Но, к немалому удивлению гасконца и к еще большему удивлению короля, который гораздо менее своего шута разбирался в тайных пружинах разыгрывавшегося перед ним действа, герцог де Гиз внезапно перестал удивляться и гневаться и сказал спокойным, почти веселым голосом:
— Вы ловкий политик, ваше высочество, если вы этого добились.
— Я этого добился, — ответил герцог Анжуйский.
— И как быстро!
— Да. Но надо вам сказать, что сложились благоприятные обстоятельства, и я этим воспользовался. Однако, любезный герцог, — добавил Франсуа, — еще ничего окончательно не решено, я не пожелал дать окончательного ответа, пока не увижу вас.

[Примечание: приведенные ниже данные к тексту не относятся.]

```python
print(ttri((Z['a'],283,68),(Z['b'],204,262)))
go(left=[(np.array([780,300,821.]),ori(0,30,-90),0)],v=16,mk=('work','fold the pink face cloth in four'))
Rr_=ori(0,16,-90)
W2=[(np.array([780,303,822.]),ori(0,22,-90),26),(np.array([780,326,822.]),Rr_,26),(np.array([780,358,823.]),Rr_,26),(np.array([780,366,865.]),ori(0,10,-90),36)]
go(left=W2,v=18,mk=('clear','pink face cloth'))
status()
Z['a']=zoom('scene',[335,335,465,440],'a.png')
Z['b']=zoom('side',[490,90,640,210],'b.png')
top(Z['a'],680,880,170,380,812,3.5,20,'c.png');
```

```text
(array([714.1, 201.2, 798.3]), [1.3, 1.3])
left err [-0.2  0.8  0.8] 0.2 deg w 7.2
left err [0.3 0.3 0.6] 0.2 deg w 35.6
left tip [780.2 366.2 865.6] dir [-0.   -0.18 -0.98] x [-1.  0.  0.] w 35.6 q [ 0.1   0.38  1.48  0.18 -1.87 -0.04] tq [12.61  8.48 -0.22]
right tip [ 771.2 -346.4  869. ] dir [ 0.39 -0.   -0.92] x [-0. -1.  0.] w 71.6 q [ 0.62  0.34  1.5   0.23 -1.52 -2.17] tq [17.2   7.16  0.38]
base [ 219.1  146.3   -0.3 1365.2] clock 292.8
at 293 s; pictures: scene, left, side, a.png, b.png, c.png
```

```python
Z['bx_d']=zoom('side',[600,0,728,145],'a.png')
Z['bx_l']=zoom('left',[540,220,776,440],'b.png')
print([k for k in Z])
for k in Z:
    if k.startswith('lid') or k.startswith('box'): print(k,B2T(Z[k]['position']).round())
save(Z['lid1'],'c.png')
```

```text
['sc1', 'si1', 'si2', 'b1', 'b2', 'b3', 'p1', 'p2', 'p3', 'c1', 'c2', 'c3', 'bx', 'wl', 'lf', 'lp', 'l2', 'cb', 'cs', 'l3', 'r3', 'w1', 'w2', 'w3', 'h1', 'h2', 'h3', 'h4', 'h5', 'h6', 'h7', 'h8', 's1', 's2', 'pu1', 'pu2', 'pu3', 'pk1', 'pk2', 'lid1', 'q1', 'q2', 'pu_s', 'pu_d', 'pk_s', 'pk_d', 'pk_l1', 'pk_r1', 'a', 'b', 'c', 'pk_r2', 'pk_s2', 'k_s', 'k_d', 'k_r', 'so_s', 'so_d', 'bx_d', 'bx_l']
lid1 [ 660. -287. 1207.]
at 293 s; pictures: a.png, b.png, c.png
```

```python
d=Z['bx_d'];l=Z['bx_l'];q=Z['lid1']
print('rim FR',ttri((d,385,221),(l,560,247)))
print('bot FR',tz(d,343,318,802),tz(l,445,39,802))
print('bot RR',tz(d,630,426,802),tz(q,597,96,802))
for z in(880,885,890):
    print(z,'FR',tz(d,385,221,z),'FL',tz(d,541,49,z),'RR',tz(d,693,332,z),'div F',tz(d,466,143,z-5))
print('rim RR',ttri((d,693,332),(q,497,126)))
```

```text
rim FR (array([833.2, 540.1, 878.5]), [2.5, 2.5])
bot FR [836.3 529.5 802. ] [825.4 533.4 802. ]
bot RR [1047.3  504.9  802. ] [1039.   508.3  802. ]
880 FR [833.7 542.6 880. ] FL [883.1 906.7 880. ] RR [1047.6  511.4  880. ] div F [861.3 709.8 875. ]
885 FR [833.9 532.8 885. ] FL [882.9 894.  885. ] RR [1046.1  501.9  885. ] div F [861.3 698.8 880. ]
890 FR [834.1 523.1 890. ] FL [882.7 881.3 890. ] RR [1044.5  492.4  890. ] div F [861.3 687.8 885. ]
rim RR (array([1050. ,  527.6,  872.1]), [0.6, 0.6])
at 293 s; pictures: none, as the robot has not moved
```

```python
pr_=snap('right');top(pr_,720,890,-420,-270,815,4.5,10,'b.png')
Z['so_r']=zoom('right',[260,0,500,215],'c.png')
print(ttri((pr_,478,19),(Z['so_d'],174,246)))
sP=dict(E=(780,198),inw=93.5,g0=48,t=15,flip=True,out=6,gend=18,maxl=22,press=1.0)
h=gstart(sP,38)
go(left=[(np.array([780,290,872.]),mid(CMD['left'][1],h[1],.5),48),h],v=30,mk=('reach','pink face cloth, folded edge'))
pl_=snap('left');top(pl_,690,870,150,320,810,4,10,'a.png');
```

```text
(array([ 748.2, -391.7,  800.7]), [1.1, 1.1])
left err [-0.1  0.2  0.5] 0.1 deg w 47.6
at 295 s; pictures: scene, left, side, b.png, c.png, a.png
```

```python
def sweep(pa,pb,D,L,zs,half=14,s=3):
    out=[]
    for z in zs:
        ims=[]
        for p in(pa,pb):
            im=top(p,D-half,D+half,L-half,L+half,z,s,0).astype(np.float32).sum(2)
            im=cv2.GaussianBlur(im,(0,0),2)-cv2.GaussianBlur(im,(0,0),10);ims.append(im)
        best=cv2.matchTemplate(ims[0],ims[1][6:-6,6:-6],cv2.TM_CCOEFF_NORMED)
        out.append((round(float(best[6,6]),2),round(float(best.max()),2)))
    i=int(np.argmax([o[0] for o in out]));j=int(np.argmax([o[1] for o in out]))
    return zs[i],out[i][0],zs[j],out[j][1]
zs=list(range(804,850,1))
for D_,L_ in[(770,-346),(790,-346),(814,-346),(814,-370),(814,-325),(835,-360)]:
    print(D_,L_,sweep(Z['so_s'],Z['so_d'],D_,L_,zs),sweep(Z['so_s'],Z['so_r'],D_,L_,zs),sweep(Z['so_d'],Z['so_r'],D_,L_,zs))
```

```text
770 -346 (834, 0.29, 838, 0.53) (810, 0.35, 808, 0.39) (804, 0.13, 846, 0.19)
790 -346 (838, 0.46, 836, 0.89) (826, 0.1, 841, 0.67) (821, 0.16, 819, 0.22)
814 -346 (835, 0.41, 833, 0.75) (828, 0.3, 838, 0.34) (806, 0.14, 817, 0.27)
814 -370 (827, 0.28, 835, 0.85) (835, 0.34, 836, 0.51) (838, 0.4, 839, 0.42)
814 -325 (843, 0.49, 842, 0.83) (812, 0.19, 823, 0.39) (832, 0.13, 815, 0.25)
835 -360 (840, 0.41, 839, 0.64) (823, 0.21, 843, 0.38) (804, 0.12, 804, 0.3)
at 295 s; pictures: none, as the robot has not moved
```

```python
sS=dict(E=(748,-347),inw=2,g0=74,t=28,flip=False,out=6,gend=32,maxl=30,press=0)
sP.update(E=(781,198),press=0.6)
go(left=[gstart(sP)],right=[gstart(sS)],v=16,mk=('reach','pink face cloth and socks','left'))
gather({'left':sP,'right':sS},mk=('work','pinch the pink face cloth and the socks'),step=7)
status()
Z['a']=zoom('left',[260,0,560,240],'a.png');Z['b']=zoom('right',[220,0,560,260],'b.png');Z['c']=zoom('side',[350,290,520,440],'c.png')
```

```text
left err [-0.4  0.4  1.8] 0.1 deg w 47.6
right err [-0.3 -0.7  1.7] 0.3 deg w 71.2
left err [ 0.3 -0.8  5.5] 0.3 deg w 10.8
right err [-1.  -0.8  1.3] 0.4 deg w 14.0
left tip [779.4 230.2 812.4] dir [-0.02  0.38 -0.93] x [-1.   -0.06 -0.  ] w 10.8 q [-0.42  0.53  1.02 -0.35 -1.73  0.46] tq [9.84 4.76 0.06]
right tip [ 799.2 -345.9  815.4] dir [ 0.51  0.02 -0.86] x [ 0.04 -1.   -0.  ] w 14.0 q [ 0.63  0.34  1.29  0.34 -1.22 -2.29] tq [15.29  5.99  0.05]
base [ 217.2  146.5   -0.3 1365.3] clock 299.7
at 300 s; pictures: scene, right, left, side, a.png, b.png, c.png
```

— Почему, ваше высочество?
— Потому что не знаю, куда это нас приведет.
“Зато я знаю”, — сказал Шико.
“Тут пахнет небольшим заговором”, — улыбнулся король.
“О котором, однако, господин де Морвилье, по твоему мнению, всегда и во всем прекрасно осведомленный, ни словом не обмолвился. Но давай послушаем дальше, дело становится интересным”.
— Ну что ж, я скажу вам, ваше высочество, не о том, куда это нас приведет, ибо только один Господь Бог это знает, а о том, для чего это нам нужно, — ответил герцог де Гиз. — Лига — вторая армия, и поскольку первая у меня в руках, а брат мой, кардинал, держит в руках церковь, то, пока мы все трое едины, ничто не может устоять против нас.
— Не следует забывать и того, — сказал герцог Анжуйский, — что я вероятный наследник престола.
“Ах!” — вздохнул король.
“Он прав, — сказал Шико, — и это твоя вина, сын мой. Ты все еще не удосужился соединить рубашки Шартрской Богоматери”.